Ainsi, il faisait le va et vient entre les deux classes, sans jamais se lasser. Cela dura toute l’année scolaire, avec des résultats incontestablement bons pour l’ensemble des élèves de l’établissement. L’année suivante, il usa de ses entregents pour nous construire une classe, cette fois ci avec tous les équipements nécessaires. Un moniteur du nom de Sy Fama Mademba, venu du Mali autrefois le Soudan, prit le relais pour le cours préparatoire deuxième année. Cela ne l’empêcha pas, en sa qualité de directeur, de nous suivre. Souvent, il venait dans la classe pour constater les progrès que nous faisions dans notre apprentissage de la langue française. Progressivement, l’école connut une grande évolution avec la construction de nouvelles classes. Il nous initia au maraîchage, en créant un jardin à l’intérieur de l’école. On y cultivait de la salade, des radis, des choux, de la carotte, de la betterave et même des fleurs. Après la récolte, le produit de la vente était destiné à l’achat de cahiers, ardoises, encre, buvards, portes plumes, plumes rondes, plumes major, plumes canards et encriers, sans oublier les buvards.
De notre temps, on écrivait avec la plume pour respecter les pleins et les déliés. Monsieur Auguste Ndiaye était un enseignant doublé d’un éducateur de très grande valeur. Il nous a appris la valeur de l’enseignement et contribué autant que nos parents sinon plus, à notre éducation de base.

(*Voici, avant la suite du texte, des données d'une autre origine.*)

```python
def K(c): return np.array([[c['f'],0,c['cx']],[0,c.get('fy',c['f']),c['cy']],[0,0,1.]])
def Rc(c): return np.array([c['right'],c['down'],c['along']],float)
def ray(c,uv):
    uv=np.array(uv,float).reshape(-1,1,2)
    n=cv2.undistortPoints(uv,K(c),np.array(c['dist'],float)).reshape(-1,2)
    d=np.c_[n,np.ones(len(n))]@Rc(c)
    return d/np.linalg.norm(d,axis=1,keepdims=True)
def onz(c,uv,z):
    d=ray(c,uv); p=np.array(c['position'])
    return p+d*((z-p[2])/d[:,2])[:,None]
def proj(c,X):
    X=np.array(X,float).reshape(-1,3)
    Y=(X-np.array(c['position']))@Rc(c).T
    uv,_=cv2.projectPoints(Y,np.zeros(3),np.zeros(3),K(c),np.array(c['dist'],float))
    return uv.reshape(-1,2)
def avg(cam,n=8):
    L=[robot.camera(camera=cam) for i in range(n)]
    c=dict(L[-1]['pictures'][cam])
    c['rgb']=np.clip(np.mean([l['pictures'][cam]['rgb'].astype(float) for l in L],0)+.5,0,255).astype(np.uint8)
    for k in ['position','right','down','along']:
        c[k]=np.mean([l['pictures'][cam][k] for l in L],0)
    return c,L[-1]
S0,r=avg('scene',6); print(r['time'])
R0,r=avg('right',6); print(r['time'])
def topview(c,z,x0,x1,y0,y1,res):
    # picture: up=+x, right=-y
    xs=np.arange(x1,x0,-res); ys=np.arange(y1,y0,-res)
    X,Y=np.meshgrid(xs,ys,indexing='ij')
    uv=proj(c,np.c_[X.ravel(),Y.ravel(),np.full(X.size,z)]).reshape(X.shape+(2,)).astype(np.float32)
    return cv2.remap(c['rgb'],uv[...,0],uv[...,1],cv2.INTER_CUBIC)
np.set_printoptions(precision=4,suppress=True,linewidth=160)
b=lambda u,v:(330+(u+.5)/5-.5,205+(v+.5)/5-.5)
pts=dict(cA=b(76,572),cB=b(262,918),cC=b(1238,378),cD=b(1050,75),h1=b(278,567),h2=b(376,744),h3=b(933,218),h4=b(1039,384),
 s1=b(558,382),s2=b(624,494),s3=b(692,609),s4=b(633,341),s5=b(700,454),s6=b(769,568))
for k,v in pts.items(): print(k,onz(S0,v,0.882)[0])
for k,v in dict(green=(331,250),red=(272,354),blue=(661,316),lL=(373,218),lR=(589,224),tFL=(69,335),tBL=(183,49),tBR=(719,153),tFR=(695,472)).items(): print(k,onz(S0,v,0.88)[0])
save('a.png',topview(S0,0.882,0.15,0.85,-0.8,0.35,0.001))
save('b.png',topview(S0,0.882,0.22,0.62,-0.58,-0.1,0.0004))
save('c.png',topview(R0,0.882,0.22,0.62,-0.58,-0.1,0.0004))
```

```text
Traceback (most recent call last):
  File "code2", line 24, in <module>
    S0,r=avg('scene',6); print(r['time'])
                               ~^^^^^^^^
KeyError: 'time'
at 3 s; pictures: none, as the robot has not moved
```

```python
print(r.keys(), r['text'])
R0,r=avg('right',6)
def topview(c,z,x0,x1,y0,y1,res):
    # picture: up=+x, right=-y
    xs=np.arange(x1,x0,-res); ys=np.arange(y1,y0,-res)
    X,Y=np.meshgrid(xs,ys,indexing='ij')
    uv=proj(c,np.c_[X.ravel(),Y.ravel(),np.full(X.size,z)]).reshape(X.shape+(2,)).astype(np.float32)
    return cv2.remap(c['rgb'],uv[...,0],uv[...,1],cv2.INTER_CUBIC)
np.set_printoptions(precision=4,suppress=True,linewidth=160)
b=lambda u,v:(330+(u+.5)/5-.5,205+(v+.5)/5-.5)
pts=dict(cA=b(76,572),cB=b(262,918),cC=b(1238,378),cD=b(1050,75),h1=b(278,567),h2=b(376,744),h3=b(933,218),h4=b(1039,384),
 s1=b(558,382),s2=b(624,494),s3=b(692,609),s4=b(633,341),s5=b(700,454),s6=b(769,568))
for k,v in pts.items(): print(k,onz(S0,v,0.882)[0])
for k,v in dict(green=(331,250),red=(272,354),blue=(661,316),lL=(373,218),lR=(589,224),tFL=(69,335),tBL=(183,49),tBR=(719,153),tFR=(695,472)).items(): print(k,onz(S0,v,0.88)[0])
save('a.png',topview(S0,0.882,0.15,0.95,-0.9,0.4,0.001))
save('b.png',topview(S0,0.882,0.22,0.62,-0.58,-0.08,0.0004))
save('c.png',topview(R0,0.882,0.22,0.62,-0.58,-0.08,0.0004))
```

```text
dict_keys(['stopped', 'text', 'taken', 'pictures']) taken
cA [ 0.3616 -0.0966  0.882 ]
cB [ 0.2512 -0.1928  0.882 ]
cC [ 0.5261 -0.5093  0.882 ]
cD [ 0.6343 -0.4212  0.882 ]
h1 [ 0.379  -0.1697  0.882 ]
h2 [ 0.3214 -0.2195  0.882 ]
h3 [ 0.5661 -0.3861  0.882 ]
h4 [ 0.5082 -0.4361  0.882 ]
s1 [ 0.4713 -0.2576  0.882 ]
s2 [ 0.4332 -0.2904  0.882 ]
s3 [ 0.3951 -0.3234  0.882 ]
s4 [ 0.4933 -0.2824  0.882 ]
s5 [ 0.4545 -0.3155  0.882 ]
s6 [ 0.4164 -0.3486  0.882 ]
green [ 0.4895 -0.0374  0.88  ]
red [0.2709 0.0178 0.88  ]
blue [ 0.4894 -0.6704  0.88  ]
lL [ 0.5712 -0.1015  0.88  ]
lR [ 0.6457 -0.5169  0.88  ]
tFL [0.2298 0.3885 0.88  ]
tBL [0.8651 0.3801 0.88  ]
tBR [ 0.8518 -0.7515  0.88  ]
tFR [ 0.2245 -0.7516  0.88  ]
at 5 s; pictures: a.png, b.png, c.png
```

Si j’ai tenu à lui consacrer cette chronique, c’est pour démontrer la valeur de l’enseignant d’hier qui était un modèle à copier et un exemple à imiter. Au nom de mes camarades de classe, Je lui rends cet hommage bien mérité, tout en priant de toute la force de mon âme, afin que Dieu le reçoive dans ses splendides jardins.
Chemin faisant, un instituteur nommé Malick Sèye Fall, saint-Louisien bon teint, fut affecté à Ndande pour entamer avec nous, notre troisième année de scolarité. Un maître très sévère avec lui-même et avec ses élèves, dont il se souciait de leur éducation. Bien des années plus tard, il devint avocat à la cour de Dakar.

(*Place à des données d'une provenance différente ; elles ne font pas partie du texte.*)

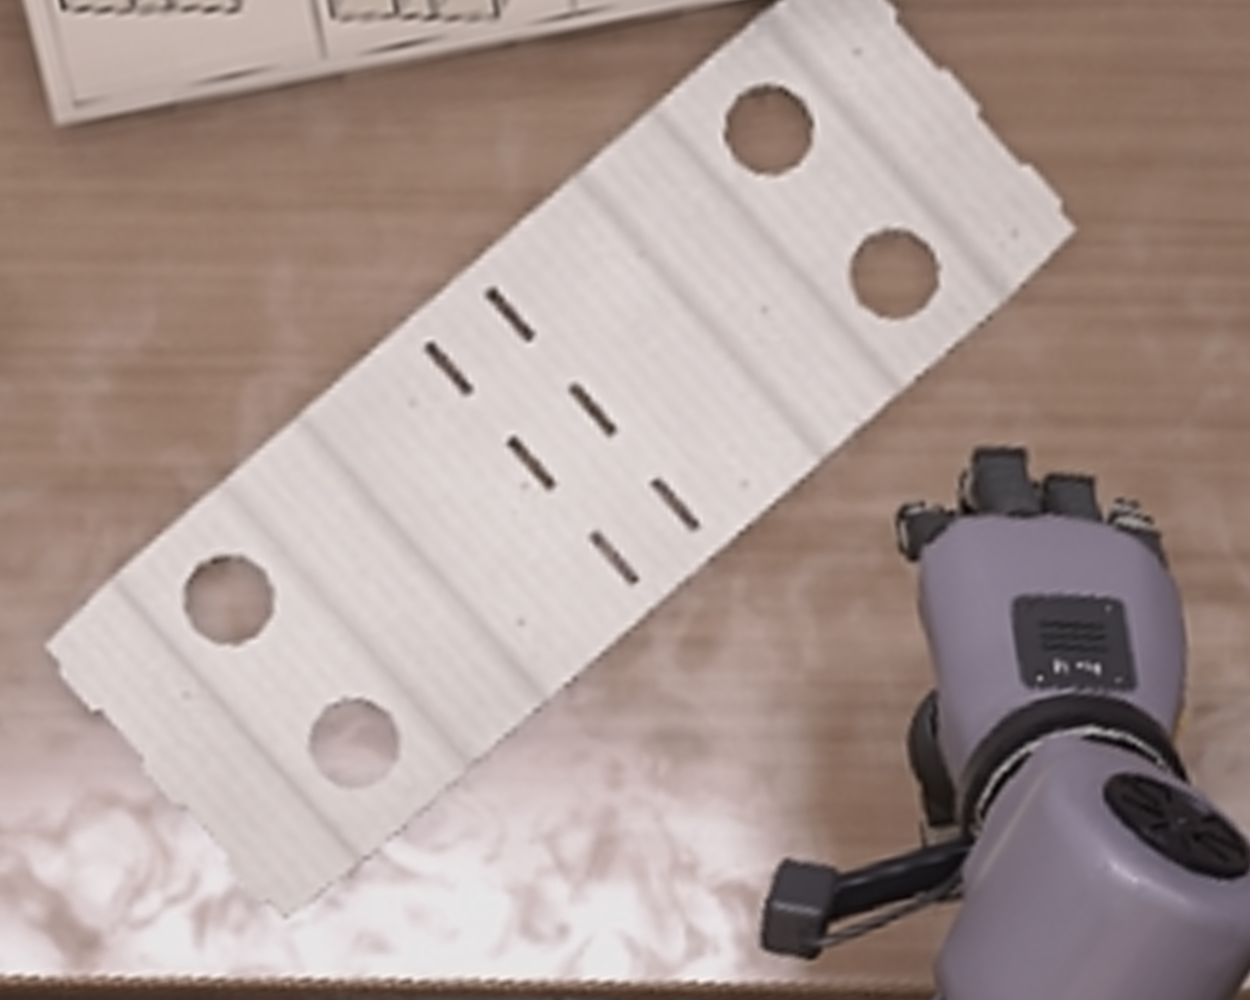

Plus que de simples enseignants, ils se souciaient de notre réussite dans les études et pour cela, nous surveillaient avec un marquage à la culotte. Nous ne regrettons pas d’avoir passé entre leurs mains, eux qui ont été pour nous, des formateurs de très grande classe.
Notre promotion compta de brillants apprenants, devenus des fonctionnaires de haut niveau. Serviteurs modèles de l’état, ils ont eu la chance d’avoir été formatés par de prestigieux éducateurs dévoués à la tâche. Qu’ils trouvent ici, l’expression de notre reconnaissance toujours renouvelée.